The next-generation Nissan Micra will be an all-electric look at how the Renault-Nissan-Mitsubishi Alliance’s latest “leader-follower” system will work.
Yesterday the Alliance outlined its plan to roll out 35 electric vehicles by 2030 spread across five different platforms.
One of these architectures is CMF B-EV, which we already knew will serve as the basis of the retro-inspired Renault 5 light car.
Yesterday the automakers confirmed the next-generation Nissan Micra will also use that architecture.
During the presentation Nissan’s chief operating officer Ashwani Gupta was keen to point out the new Micra “will be designed by Nissan and engineered and manufactured by Renault using our new common platform, maximising the use of our Alliance assets while maintaining its Nissan-ness”.

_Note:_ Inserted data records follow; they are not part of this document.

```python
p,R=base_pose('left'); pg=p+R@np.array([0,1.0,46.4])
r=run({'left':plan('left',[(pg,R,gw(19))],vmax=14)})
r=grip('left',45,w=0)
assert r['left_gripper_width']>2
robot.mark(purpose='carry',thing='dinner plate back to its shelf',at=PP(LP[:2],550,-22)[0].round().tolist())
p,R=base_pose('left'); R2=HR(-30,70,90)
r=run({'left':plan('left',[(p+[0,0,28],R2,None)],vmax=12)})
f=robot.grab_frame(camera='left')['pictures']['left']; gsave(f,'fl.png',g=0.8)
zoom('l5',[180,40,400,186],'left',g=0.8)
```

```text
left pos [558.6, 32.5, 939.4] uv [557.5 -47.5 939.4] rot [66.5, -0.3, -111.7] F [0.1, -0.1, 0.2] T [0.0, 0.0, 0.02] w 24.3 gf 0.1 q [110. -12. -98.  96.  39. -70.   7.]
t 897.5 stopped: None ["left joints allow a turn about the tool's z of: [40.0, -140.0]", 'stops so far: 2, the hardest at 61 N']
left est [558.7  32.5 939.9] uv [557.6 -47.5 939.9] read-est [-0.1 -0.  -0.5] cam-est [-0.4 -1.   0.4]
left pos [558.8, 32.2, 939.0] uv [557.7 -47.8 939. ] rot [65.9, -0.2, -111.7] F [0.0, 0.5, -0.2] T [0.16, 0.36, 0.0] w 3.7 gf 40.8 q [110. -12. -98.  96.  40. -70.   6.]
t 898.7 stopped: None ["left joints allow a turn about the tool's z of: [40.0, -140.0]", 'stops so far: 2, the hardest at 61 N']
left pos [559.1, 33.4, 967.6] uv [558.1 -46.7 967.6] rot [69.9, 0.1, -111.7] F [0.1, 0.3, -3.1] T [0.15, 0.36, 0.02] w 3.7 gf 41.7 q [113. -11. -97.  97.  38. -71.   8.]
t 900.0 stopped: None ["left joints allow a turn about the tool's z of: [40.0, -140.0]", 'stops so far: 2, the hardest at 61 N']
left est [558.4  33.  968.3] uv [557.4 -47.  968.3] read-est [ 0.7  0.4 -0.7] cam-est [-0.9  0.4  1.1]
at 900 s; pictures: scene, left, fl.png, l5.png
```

From the teaser issued by Nissan, the new Micra will differ quite significantly from the Renault 5, in styling terms at least.
The Micra will feature softer lines, a more flowing silhouette, and circular driving lights recalling the round headlights employed by three generations of the car.

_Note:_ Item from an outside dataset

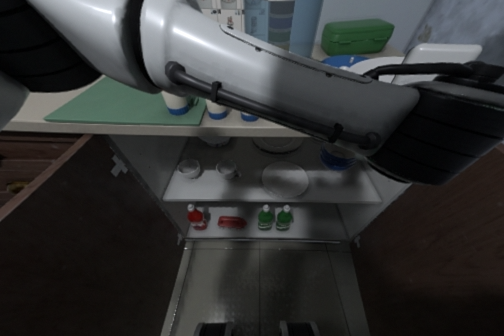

It also has round tail-lights, a chunky — possibly tall — body, and five doors.
When the Renault-Nissan-Mitsubishi Alliance announced its “leader-follower” model in mid-2020, where one automaker would be designated as the lead company responsible for most of the heavy lifting in a particular region.

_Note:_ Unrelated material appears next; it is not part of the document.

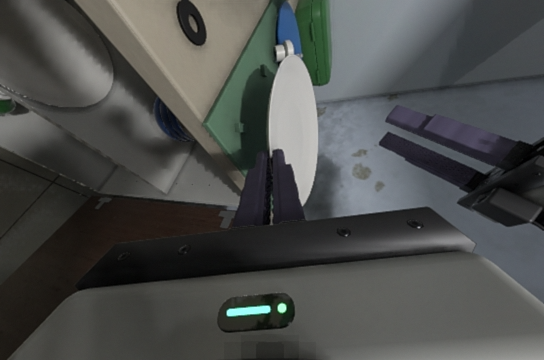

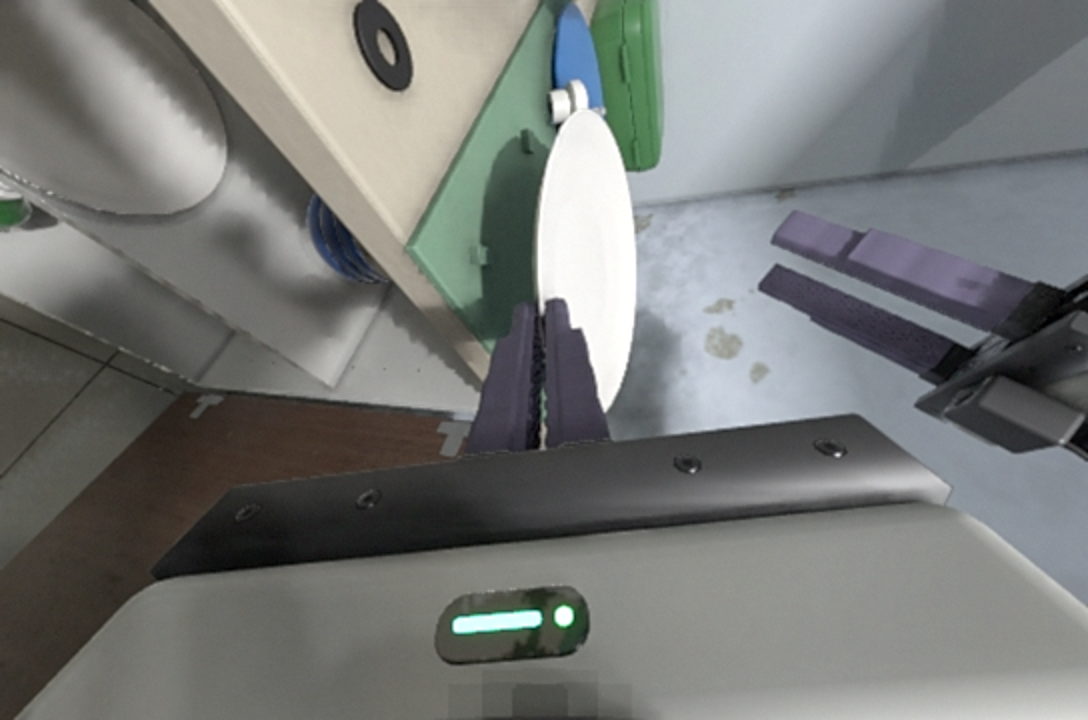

Under this system it was feared the Alliance would rely primarily on badge engineering to support to prop up follower brands.
That, at least on the face of yesterday’s presentation, may not be the case. We don’t know when the new Micra will emerge, but it will likely be after the Renault 5 hits the market in 2024.
At present there are two vehicles using the Micra or March badge.
There’s an updated version of the ‘K13’ Micra that was available in Australia until 2016. This car, trivia geeks will love, was sold briefly in India as the Renault Pulse with a single-frame-style grille.
For some markets, primarily Mexico, the K13 Micra been updated new angular headlights and the company’s signature V-motion grille design.
In Europe there’s a completely different Micra based on the Renault Clio.
While the Clio and Euro Micra share a platform and are built in the same Renault factory, the Nissan has a unique interior and exterior that dumps the Renault’s soft flowing lines for sharper and edgier details that are in line with what’s offered with the American Sentra and Altima sedans.
It’s this model the Micra EV will replace when it’s released.